As per above, consider a C-Store and a Gym, side by side.  Operating in a bubble, let’s pretend that every person who goes in the gym, also visits the C-Store.  The audience is the same, but the Dwell times are different (40 mins avg. for gyms versus 4 mins avg. for C-store).  Gyms are active media consumption whereas C-Stores are a little more passive in my  opinion.  The value of the Gym member is higher in my opinion because you have a more active consumer who you can spend more time with.  If we take that out into the real world, however, the gym actually has a fixed audience based on membership and frequency - the numbers are predictable.  the C-Store has an avg. audience that I would say is higher (I’ve seen 2-3 reports on gyms and 2-3 based on C-Stores and C-stores usually have higher foot traffice depending on DMA and area).  So while your C-Store media may be priced lower due to passivity and dwell, a buyer may have the opportunity to reach more audience in the C-Store so the media cost may average out

Sight, Sound and Motion

I’ve written in the past about how Store based TV has already been done (1990) and why it failed.  Ultimately, with Digital OOH we have an opportunity to try it again but we cannot make the same mistakes as we have in the past.  Each environment is different, consumers don’t necessarily want “TV” out of their homes and Digital Signage has some unique properties that each network can take advantage of to capitalize on the relevance of the environment.  The big kicker here that I have had to deal with in the past is Sound.  It does work in Gyms but as per above, becomes an affront to the consumer in venues like a C-Store.  Repurposing TV is how a number of mediums are being used today but people consume media differently Out of Home and as we continue to study how consumers “consume” it, I think we’ll find that we need to take a look at how we deploy media.  James makes a good point about cost but I’m starting to see some very good, relevant, custom content come out of the Creative Agencies that specifically addresses the medium.  I’ll be excited to watch where this goes.

Scale

This comment is dead on.  I would support James on this one, “market density” would be the word that many are looking for

Demographics

Again, dead on.  I’d add to it that media agencies need transparency and help in really understanding this

 Relevance

Again, completely agree

Engagement

Aha! here’s where I have to relate back to some of my earlier comments on custom creative.  If you are a Network or an Agency evaluating a network, you become the medium for people to use.  Pretend for a minute that you are your own Network or Cable TV medium.  Would you ever look to a TV network and say “my advertising failed because your medium isn’t engaging enough?

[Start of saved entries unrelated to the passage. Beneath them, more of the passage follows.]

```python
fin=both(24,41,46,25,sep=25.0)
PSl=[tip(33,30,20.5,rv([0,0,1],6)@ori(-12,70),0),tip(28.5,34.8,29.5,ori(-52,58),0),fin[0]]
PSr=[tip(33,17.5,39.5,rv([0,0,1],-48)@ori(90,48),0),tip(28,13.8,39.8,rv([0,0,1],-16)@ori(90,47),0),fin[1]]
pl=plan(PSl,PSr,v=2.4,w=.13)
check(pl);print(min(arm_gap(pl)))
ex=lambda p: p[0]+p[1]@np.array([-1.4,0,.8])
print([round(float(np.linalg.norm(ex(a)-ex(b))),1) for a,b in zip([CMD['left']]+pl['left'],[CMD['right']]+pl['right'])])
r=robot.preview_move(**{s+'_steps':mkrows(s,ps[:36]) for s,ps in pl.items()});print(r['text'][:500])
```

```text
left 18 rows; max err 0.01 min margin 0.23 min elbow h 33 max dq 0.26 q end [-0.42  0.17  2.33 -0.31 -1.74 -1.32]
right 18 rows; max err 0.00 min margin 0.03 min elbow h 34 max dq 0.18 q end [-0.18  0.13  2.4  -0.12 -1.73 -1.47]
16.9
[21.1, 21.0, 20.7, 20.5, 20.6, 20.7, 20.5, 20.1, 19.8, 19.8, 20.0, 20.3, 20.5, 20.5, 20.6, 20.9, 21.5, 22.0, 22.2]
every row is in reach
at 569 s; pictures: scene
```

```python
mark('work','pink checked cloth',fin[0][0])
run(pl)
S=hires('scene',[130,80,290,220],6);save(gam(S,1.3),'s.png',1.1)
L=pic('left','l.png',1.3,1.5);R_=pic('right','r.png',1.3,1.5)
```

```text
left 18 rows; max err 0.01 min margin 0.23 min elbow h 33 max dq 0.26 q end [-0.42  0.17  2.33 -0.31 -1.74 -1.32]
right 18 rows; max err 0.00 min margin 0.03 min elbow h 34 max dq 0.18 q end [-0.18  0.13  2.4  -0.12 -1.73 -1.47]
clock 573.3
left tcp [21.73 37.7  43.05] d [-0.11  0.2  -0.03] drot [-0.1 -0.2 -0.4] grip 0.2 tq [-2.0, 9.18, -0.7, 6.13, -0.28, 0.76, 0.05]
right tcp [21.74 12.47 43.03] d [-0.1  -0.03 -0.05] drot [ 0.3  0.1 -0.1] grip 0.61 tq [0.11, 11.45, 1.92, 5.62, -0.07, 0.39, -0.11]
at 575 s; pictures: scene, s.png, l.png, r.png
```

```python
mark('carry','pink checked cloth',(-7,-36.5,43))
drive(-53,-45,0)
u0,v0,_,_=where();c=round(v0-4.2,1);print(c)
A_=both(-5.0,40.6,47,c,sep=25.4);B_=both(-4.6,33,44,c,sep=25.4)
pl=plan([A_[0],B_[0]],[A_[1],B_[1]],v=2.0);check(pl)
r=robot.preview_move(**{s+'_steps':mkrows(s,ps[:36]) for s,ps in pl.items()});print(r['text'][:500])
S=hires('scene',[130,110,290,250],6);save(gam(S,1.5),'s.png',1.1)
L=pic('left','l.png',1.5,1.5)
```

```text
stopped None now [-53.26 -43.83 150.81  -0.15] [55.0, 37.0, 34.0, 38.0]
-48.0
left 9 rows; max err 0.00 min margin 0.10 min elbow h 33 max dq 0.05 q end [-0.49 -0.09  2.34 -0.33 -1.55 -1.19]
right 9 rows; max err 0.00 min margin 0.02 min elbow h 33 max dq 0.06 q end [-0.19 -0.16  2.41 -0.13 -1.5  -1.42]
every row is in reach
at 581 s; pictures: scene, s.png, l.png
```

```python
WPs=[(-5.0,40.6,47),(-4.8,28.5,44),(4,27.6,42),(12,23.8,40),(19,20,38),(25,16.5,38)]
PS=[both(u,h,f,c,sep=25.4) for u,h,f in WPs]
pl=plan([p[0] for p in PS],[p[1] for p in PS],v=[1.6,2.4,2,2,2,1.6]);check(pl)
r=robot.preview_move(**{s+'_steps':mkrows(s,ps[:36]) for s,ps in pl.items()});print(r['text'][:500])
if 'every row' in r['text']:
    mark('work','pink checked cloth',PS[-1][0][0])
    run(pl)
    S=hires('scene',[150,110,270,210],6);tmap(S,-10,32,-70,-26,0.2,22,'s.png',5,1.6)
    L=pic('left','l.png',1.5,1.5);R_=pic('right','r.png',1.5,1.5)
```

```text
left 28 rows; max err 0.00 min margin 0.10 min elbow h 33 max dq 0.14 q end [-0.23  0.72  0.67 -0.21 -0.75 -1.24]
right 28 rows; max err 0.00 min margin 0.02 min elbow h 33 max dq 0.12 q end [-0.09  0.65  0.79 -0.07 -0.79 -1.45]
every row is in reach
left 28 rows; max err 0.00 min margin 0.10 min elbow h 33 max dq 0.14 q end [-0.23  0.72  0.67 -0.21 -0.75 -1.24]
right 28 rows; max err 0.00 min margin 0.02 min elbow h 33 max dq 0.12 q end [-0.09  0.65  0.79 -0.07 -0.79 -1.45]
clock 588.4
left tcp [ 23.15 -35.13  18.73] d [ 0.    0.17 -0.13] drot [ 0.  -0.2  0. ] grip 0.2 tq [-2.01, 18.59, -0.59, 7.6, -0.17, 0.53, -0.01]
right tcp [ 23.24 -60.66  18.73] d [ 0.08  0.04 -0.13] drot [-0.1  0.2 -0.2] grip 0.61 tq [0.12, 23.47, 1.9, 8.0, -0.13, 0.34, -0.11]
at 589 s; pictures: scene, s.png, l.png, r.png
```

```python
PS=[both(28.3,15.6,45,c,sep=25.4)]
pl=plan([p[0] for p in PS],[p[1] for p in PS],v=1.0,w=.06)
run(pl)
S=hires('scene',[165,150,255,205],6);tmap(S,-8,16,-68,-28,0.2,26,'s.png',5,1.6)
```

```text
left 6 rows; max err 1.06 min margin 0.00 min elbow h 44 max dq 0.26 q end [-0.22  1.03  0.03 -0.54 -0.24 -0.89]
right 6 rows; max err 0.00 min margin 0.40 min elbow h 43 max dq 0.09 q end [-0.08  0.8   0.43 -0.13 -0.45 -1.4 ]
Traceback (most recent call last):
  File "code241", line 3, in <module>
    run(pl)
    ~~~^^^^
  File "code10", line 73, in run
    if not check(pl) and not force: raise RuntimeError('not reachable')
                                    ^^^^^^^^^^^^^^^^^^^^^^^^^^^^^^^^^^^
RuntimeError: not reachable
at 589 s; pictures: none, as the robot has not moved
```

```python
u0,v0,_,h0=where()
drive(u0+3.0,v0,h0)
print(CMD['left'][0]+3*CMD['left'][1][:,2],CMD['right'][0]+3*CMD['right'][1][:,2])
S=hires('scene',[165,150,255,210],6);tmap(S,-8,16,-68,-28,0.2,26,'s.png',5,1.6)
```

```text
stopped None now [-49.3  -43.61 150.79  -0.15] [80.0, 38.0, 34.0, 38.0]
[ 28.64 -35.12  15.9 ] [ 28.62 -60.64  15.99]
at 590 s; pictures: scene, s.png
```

I doubt it - you’d say that the content (the show) wasn’t engaging enough, which didn’t attract enough audience or the ad creative was bad and it didn’t engage the audience so we got no buy in from the consumers.  Engagement is a function of the Creative deployed on the network.  The medium is the medium.  Whether it’s successful or not is up to the relevant content (the Network’s responsibility) and creativity behind the advertising (the creative agency’s responsibility).  If you put little effort in your creative approach, you will, as with any other medium, see lackluster results.  I think it’s our responsibility to help the media agencies fully understand how to use each category and they will and can then act as the bridge for most effective use

I guess where I’m going with my additional commentary on Jason’s article is, the audience, relevance and engagement are where I think the ROI comes in (where you get the return).  Some of the other factors are what determines the cost of the campaign/buy which may be more appropriately deemed the benchmark costs against which you measure.  The identification of full ROI becomes ”did I reach my audience at scale for the effort I needed to put in for my brand”? 

Thanks for tackling that Jason!  Great to see more fodder on the street.